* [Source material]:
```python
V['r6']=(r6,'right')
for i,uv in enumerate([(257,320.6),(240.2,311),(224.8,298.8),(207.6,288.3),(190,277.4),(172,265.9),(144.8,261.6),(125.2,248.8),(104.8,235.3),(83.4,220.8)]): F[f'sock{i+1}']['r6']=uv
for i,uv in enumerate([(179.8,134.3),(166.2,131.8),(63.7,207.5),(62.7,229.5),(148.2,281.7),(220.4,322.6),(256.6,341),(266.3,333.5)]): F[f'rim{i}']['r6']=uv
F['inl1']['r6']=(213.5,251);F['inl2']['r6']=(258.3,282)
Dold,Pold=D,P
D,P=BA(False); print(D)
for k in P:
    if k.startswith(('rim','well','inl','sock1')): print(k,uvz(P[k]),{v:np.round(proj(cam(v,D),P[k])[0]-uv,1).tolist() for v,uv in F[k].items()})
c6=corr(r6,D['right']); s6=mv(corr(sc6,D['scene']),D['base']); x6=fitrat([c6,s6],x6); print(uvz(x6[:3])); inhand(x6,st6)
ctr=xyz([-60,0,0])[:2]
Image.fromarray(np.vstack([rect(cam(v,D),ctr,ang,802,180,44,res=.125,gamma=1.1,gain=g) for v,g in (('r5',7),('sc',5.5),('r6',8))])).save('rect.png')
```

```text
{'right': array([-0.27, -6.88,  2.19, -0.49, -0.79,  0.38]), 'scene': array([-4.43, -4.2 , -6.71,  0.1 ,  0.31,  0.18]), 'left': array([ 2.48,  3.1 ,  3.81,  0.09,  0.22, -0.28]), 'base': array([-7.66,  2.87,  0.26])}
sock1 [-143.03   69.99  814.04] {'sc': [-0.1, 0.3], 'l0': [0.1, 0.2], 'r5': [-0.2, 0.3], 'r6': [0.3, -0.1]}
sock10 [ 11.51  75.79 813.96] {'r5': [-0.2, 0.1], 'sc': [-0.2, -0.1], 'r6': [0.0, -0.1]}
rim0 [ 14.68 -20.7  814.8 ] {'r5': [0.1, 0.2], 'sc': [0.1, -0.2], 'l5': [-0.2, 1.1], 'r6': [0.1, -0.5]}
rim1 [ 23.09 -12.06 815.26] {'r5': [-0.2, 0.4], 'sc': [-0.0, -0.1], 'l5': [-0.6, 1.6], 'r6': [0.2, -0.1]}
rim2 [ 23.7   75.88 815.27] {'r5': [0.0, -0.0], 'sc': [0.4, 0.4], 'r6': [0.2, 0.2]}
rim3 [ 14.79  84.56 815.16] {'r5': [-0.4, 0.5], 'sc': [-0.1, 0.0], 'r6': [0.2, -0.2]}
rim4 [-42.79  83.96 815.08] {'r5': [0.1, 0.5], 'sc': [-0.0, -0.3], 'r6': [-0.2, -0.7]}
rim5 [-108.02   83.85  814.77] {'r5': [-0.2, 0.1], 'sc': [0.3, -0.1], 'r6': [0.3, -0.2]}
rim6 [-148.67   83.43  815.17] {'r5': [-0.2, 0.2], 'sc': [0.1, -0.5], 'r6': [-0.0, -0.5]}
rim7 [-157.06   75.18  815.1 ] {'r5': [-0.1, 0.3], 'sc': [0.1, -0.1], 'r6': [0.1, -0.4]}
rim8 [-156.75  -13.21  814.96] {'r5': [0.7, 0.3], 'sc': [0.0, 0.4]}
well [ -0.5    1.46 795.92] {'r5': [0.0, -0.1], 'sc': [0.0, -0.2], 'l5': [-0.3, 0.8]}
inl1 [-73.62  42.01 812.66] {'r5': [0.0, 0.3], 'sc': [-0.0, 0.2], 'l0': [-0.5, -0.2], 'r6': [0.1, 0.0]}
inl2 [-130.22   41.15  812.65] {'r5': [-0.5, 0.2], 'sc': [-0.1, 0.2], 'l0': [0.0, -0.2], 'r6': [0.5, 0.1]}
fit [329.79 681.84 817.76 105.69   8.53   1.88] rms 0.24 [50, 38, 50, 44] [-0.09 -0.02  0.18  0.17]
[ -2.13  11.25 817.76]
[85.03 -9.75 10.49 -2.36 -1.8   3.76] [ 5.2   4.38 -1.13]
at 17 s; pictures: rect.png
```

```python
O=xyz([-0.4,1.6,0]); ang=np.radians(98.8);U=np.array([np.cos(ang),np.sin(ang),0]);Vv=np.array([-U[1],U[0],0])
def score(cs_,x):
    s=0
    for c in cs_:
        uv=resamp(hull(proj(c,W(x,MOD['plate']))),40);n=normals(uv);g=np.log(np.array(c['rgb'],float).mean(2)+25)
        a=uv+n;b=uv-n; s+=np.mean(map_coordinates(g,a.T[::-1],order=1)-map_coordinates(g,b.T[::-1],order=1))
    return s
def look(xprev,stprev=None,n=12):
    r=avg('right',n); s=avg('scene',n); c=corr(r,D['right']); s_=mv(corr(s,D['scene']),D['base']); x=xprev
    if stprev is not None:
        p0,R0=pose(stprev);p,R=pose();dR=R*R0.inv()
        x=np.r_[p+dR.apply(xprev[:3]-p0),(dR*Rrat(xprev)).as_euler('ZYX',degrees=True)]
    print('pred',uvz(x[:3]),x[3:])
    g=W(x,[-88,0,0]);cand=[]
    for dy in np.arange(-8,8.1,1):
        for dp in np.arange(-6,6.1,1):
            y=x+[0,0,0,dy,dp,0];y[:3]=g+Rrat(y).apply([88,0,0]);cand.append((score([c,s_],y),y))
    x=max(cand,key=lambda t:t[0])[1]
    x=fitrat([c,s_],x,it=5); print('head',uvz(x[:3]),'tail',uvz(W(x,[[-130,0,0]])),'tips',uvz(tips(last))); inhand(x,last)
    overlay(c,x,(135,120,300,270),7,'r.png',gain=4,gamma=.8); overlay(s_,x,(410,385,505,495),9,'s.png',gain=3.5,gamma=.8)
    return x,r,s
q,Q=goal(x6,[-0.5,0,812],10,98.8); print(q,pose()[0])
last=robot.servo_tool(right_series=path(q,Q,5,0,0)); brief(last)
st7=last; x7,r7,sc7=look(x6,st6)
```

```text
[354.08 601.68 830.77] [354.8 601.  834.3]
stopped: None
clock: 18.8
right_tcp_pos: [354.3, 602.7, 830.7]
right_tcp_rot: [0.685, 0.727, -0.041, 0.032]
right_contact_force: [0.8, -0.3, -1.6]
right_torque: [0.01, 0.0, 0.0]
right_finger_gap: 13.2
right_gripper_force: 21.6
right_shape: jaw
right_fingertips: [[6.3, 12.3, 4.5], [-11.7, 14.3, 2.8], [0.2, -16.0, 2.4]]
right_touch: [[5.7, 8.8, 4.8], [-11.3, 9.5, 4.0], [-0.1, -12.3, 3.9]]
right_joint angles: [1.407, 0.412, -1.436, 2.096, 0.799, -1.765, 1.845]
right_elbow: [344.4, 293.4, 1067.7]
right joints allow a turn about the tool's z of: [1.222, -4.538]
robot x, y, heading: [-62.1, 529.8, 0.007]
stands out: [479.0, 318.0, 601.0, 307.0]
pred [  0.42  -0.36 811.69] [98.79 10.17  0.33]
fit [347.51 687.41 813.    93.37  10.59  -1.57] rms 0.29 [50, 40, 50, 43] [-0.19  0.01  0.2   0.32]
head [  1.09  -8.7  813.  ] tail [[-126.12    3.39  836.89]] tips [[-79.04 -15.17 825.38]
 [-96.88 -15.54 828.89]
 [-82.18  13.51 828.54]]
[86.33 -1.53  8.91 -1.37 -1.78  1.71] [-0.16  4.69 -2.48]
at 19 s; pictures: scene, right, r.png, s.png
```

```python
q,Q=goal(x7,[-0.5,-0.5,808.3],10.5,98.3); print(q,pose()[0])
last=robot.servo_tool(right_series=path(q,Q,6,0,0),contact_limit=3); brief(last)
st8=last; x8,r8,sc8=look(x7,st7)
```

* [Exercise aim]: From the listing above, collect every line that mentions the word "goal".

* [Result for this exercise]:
q,Q=goal(x6,[-0.5,0,812],10,98.8); print(q,pose()[0])
q,Q=goal(x7,[-0.5,-0.5,808.3],10.5,98.3); print(q,pose()[0])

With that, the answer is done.